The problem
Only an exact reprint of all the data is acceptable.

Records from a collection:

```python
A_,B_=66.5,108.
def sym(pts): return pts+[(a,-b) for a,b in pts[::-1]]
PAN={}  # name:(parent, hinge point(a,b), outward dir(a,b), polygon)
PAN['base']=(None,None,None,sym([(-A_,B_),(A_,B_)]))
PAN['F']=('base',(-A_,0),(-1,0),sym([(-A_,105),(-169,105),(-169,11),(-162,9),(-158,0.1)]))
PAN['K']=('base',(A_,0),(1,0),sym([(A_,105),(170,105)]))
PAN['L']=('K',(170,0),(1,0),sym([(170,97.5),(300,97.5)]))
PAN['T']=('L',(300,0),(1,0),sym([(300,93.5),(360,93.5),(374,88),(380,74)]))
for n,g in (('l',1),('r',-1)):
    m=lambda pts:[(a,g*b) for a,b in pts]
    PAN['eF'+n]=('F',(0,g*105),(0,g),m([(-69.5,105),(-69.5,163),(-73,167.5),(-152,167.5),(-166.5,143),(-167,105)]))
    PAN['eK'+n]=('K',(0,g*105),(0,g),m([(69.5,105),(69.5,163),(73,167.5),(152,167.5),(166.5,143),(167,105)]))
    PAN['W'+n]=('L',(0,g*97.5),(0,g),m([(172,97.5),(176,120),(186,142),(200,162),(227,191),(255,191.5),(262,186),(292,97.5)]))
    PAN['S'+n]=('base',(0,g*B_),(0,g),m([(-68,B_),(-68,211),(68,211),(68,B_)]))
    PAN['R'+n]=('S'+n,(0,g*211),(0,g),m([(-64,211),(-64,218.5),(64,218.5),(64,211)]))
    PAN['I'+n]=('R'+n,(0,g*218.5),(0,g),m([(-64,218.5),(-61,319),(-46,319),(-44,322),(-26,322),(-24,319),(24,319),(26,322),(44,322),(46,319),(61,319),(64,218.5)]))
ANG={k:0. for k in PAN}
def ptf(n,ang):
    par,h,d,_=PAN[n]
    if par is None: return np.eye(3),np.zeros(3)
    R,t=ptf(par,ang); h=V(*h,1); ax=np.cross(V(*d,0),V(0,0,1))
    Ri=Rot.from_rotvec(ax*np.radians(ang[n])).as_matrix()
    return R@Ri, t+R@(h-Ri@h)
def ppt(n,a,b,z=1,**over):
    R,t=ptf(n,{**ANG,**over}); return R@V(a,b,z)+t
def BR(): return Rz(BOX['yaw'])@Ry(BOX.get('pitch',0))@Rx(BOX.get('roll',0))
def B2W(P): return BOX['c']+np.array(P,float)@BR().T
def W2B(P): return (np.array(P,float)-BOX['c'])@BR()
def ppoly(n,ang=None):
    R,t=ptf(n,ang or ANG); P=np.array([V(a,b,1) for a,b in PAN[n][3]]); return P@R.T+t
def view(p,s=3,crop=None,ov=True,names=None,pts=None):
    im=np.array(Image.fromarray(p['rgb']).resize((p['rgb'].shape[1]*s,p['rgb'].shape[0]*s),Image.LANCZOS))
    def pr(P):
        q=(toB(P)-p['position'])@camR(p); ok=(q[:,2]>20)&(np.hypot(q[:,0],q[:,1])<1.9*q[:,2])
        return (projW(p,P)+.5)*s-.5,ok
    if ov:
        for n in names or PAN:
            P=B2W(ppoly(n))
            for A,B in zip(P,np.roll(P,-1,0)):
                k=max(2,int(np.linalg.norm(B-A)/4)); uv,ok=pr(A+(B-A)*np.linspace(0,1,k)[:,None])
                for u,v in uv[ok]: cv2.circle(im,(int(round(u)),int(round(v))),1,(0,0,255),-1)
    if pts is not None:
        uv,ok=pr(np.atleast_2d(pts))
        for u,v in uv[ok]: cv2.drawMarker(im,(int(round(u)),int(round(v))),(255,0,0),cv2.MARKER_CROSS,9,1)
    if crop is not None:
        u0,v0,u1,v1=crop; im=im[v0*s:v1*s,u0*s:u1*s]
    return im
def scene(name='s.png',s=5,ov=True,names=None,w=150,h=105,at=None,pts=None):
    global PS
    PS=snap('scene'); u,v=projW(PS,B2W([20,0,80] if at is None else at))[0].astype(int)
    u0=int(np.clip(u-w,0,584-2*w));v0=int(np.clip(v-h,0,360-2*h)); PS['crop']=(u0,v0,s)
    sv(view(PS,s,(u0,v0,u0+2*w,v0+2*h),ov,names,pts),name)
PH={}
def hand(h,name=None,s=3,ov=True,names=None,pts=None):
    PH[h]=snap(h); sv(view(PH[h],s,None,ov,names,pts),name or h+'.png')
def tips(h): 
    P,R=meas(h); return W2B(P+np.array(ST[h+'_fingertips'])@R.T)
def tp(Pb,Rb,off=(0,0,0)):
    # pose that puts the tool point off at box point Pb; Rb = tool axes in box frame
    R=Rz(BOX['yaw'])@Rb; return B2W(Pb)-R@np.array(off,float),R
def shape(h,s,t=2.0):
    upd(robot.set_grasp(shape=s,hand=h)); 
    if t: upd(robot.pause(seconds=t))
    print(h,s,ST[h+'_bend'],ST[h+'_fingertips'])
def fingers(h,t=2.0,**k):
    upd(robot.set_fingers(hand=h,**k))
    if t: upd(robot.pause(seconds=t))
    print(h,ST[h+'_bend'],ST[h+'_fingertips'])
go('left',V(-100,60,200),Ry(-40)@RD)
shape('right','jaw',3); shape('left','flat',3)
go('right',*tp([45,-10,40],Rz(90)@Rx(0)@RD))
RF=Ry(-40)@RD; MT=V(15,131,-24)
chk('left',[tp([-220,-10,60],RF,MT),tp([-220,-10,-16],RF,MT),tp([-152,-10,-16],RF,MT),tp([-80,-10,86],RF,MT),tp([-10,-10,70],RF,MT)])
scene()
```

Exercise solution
```python
A_,B_=66.5,108.
def sym(pts): return pts+[(a,-b) for a,b in pts[::-1]]
PAN={}  # name:(parent, hinge point(a,b), outward dir(a,b), polygon)
PAN['base']=(None,None,None,sym([(-A_,B_),(A_,B_)]))
PAN['F']=('base',(-A_,0),(-1,0),sym([(-A_,105),(-169,105),(-169,11),(-162,9),(-158,0.1)]))
PAN['K']=('base',(A_,0),(1,0),sym([(A_,105),(170,105)]))
PAN['L']=('K',(170,0),(1,0),sym([(170,97.5),(300,97.5)]))
PAN['T']=('L',(300,0),(1,0),sym([(300,93.5),(360,93.5),(374,88),(380,74)]))
for n,g in (('l',1),('r',-1)):
    m=lambda pts:[(a,g*b) for a,b in pts]
    PAN['eF'+n]=('F',(0,g*105),(0,g),m([(-69.5,105),(-69.5,163),(-73,167.5),(-152,167.5),(-166.5,143),(-167,105)]))
    PAN['eK'+n]=('K',(0,g*105),(0,g),m([(69.5,105),(69.5,163),(73,167.5),(152,167.5),(166.5,143),(167,105)]))
    PAN['W'+n]=('L',(0,g*97.5),(0,g),m([(172,97.5),(176,120),(186,142),(200,162),(227,191),(255,191.5),(262,186),(292,97.5)]))
    PAN['S'+n]=('base',(0,g*B_),(0,g),m([(-68,B_),(-68,211),(68,211),(68,B_)]))
    PAN['R'+n]=('S'+n,(0,g*211),(0,g),m([(-64,211),(-64,218.5),(64,218.5),(64,211)]))
    PAN['I'+n]=('R'+n,(0,g*218.5),(0,g),m([(-64,218.5),(-61,319),(-46,319),(-44,322),(-26,322),(-24,319),(24,319),(26,322),(44,322),(46,319),(61,319),(64,218.5)]))
ANG={k:0. for k in PAN}
def ptf(n,ang):
    par,h,d,_=PAN[n]
    if par is None: return np.eye(3),np.zeros(3)
    R,t=ptf(par,ang); h=V(*h,1); ax=np.cross(V(*d,0),V(0,0,1))
    Ri=Rot.from_rotvec(ax*np.radians(ang[n])).as_matrix()
    return R@Ri, t+R@(h-Ri@h)
def ppt(n,a,b,z=1,**over):
    R,t=ptf(n,{**ANG,**over}); return R@V(a,b,z)+t
def BR(): return Rz(BOX['yaw'])@Ry(BOX.get('pitch',0))@Rx(BOX.get('roll',0))
def B2W(P): return BOX['c']+np.array(P,float)@BR().T
def W2B(P): return (np.array(P,float)-BOX['c'])@BR()
def ppoly(n,ang=None):
    R,t=ptf(n,ang or ANG); P=np.array([V(a,b,1) for a,b in PAN[n][3]]); return P@R.T+t
def view(p,s=3,crop=None,ov=True,names=None,pts=None):
    im=np.array(Image.fromarray(p['rgb']).resize((p['rgb'].shape[1]*s,p['rgb'].shape[0]*s),Image.LANCZOS))
    def pr(P):
        q=(toB(P)-p['position'])@camR(p); ok=(q[:,2]>20)&(np.hypot(q[:,0],q[:,1])<1.9*q[:,2])
        return (projW(p,P)+.5)*s-.5,ok
    if ov:
        for n in names or PAN:
            P=B2W(ppoly(n))
            for A,B in zip(P,np.roll(P,-1,0)):
                k=max(2,int(np.linalg.norm(B-A)/4)); uv,ok=pr(A+(B-A)*np.linspace(0,1,k)[:,None])
                for u,v in uv[ok]: cv2.circle(im,(int(round(u)),int(round(v))),1,(0,0,255),-1)
    if pts is not None:
        uv,ok=pr(np.atleast_2d(pts))
        for u,v in uv[ok]: cv2.drawMarker(im,(int(round(u)),int(round(v))),(255,0,0),cv2.MARKER_CROSS,9,1)
    if crop is not None:
        u0,v0,u1,v1=crop; im=im[v0*s:v1*s,u0*s:u1*s]
    return im
def scene(name='s.png',s=5,ov=True,names=None,w=150,h=105,at=None,pts=None):
    global PS
    PS=snap('scene'); u,v=projW(PS,B2W([20,0,80] if at is None else at))[0].astype(int)
    u0=int(np.clip(u-w,0,584-2*w));v0=int(np.clip(v-h,0,360-2*h)); PS['crop']=(u0,v0,s)
    sv(view(PS,s,(u0,v0,u0+2*w,v0+2*h),ov,names,pts),name)
PH={}
def hand(h,name=None,s=3,ov=True,names=None,pts=None):
    PH[h]=snap(h); sv(view(PH[h],s,None,ov,names,pts),name or h+'.png')
def tips(h): 
    P,R=meas(h); return W2B(P+np.array(ST[h+'_fingertips'])@R.T)
def tp(Pb,Rb,off=(0,0,0)):
    # pose that puts the tool point off at box point Pb; Rb = tool axes in box frame
    R=Rz(BOX['yaw'])@Rb; return B2W(Pb)-R@np.array(off,float),R
def shape(h,s,t=2.0):
    upd(robot.set_grasp(shape=s,hand=h)); 
    if t: upd(robot.pause(seconds=t))
    print(h,s,ST[h+'_bend'],ST[h+'_fingertips'])
def fingers(h,t=2.0,**k):
    upd(robot.set_fingers(hand=h,**k))
    if t: upd(robot.pause(seconds=t))
    print(h,ST[h+'_bend'],ST[h+'_fingertips'])
go('left',V(-100,60,200),Ry(-40)@RD)
shape('right','jaw',3); shape('left','flat',3)
go('right',*tp([45,-10,40],Rz(90)@Rx(0)@RD))
RF=Ry(-40)@RD; MT=V(15,131,-24)
chk('left',[tp([-220,-10,60],RF,MT),tp([-220,-10,-16],RF,MT),tp([-152,-10,-16],RF,MT),tp([-80,-10,86],RF,MT),tp([-10,-10,70],RF,MT)])
scene()
```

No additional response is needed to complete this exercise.